Racial Justice

Police killings have dropped since the Black Lives Matter movement started, UMass research suggests

The number of police homicides dropped by as much as 15 to 20 percent in those communities between 2014 and 2019, according to the study.

Karina Gomes carries a Black Live Matter sign during a Mass Action Against Police Brutality demonstration in Boston on Sept. 26, 2020. Craig F. Walker/Globe Staff

Communities where Black Lives Matter protests have been held in recent years saw a subsequent drop in the number of police homicides, by as much as 15 to 20 percent, or roughly 300 fewer deaths at the hands of authorities, recent research from UMass Amherst shows.

The findings were first released in February and updated last month in “Black Lives Matter’s Effect on Police Lethal Use-of-Force” by Travis Campbell, a graduate student in UMass Amherst’s Economics Department.

Campbell said despite the national attention and discourse the protest movement has generated over the years, he was surprised to learn little research actually exists regarding its impact on law enforcement.


Also surprising was the result of his research, which is now being peer-reviewed, he said.

“Growing up, we’re always told that protests don’t do anything,” Campbell, 26, told Boston.com. “But there’s a pretty sizable literature showing that they actually do.”

The key findings

According to Campbell’s research, the decreases were recorded between 2014, when unarmed Black teenager Michael Brown was shot and killed by police in Ferguson, Missouri, and 2019.

Campbell opted not to include 2020 in his data set due to the unusual set of circumstances the COVID-19 pandemic presented. (Protests and COVID-related shutdowns, he said, were likely more probable in Democratic-leaning cities. Lockdowns could have also resulted in fewer interactions between the public and police than in a typical year, he added.)
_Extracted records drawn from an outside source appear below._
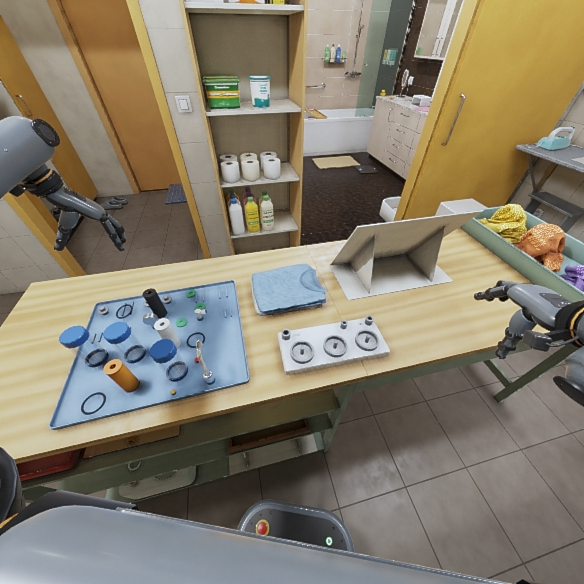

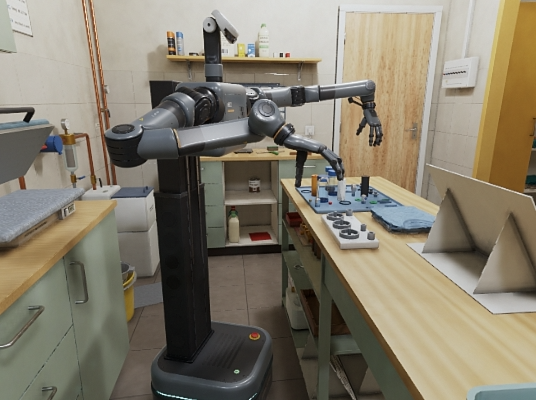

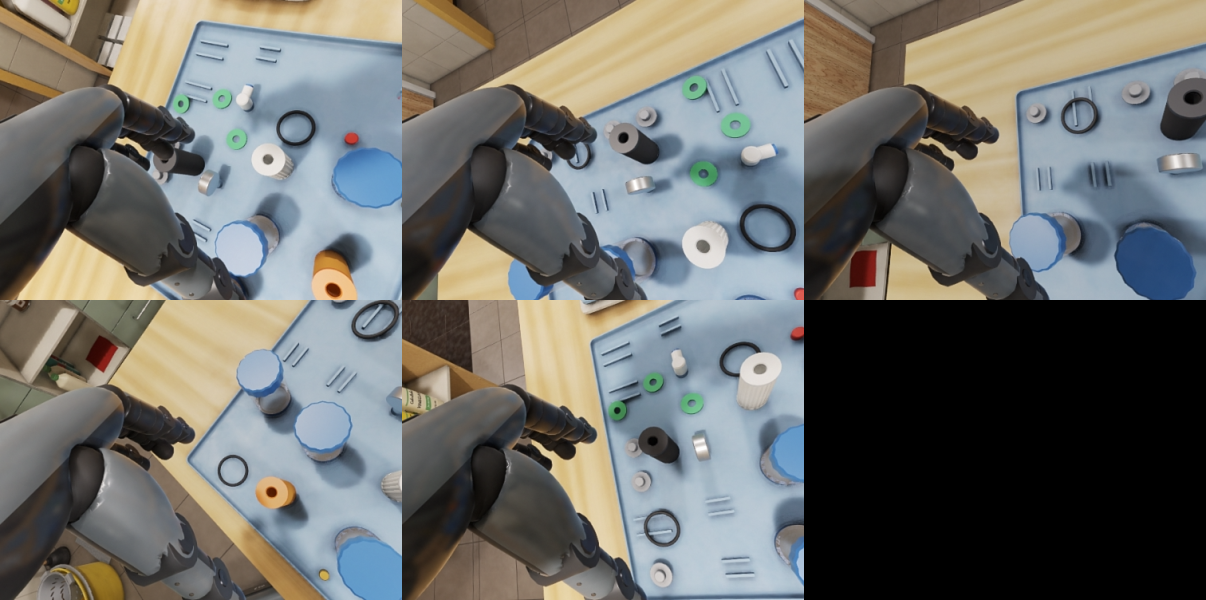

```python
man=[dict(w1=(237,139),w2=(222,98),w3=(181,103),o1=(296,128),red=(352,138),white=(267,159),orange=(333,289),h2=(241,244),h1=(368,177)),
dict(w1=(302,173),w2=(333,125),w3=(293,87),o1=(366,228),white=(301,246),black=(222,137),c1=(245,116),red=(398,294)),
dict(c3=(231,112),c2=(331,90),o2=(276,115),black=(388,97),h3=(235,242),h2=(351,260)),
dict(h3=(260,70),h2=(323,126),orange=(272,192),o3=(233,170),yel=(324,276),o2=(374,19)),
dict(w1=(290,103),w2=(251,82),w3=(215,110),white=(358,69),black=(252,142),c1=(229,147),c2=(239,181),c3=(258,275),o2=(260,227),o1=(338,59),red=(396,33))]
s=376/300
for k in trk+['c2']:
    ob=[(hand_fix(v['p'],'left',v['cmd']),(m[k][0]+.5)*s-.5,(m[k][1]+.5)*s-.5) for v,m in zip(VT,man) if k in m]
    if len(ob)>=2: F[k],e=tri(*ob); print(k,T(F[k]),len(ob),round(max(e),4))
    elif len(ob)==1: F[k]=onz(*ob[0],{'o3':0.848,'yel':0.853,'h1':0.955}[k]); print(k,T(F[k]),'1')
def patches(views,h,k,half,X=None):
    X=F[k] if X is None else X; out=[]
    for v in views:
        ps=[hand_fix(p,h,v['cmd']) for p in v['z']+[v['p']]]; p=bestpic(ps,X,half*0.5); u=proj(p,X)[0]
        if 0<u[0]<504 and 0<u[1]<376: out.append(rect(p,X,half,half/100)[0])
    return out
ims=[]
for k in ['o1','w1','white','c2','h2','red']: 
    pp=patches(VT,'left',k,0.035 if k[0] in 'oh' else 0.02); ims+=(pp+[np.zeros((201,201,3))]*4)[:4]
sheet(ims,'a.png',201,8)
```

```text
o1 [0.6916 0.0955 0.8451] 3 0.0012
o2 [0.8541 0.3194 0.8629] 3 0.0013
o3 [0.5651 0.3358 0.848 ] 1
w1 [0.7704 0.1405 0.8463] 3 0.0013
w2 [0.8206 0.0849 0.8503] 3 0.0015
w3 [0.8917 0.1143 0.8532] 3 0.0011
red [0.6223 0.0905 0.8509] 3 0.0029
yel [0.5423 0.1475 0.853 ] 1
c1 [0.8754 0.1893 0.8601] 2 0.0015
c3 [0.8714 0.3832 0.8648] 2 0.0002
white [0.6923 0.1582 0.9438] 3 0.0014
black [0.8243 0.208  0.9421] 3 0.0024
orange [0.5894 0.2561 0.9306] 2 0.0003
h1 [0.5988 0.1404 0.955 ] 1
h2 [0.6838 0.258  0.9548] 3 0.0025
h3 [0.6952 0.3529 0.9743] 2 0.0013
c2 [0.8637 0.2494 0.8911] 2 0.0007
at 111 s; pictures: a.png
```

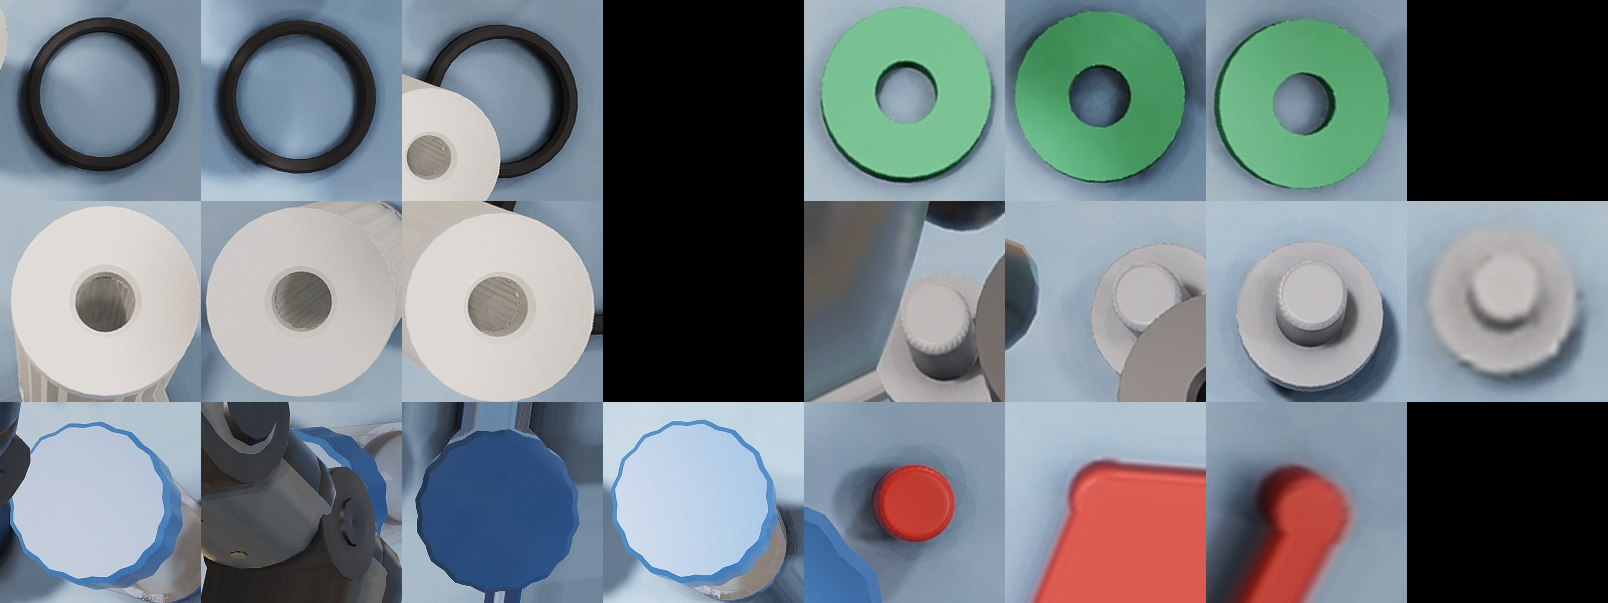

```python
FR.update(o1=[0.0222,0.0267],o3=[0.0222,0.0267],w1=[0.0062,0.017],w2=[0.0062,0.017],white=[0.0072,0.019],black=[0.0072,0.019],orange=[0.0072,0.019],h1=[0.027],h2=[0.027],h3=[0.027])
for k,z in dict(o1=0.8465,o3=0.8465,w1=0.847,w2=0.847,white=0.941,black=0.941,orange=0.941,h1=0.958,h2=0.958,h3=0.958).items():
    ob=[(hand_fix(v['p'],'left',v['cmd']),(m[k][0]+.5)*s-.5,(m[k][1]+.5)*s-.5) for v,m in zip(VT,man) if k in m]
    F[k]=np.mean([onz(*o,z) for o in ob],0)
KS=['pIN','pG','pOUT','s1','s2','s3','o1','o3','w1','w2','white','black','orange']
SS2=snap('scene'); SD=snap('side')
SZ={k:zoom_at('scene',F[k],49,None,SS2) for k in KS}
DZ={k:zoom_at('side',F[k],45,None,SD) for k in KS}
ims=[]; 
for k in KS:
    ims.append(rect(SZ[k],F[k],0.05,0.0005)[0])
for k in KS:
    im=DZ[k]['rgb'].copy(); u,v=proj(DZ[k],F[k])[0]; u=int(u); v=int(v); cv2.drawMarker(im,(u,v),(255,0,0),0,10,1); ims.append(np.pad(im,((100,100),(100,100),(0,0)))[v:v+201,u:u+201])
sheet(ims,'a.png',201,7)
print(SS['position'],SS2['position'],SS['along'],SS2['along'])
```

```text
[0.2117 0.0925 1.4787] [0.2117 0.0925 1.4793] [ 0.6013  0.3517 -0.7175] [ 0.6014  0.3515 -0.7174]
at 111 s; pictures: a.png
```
The result of protesting appears to be striking, his paper notes.

“The payoff for protesting is substantial; around every 5 of the 1,724 protests in the sample corresponds with approximately one less person killed by the police over the following years, depending on specification,” Campbell writes. “The police killed around one less person for every twelve hundred participants.”

The reasons and other takeaways

So what exactly is driving the reduction?

Campbell’s research found that police agencies in communities where protests occurred were more likely to obtain body-worn cameras and expand community policing policies.

The data shows “pretty clearly that places with protests are getting the body cameras or are more likely to get body cameras to actually reduce use of force and to improve community perceptions of the police,” Campbell said.


He also points to the relevance of the so-called “Ferguson Effect”: the concept that publicized police scandals lead to lower morale in police departments and a simultaneous increase in some crimes and a decline in low-level arrests.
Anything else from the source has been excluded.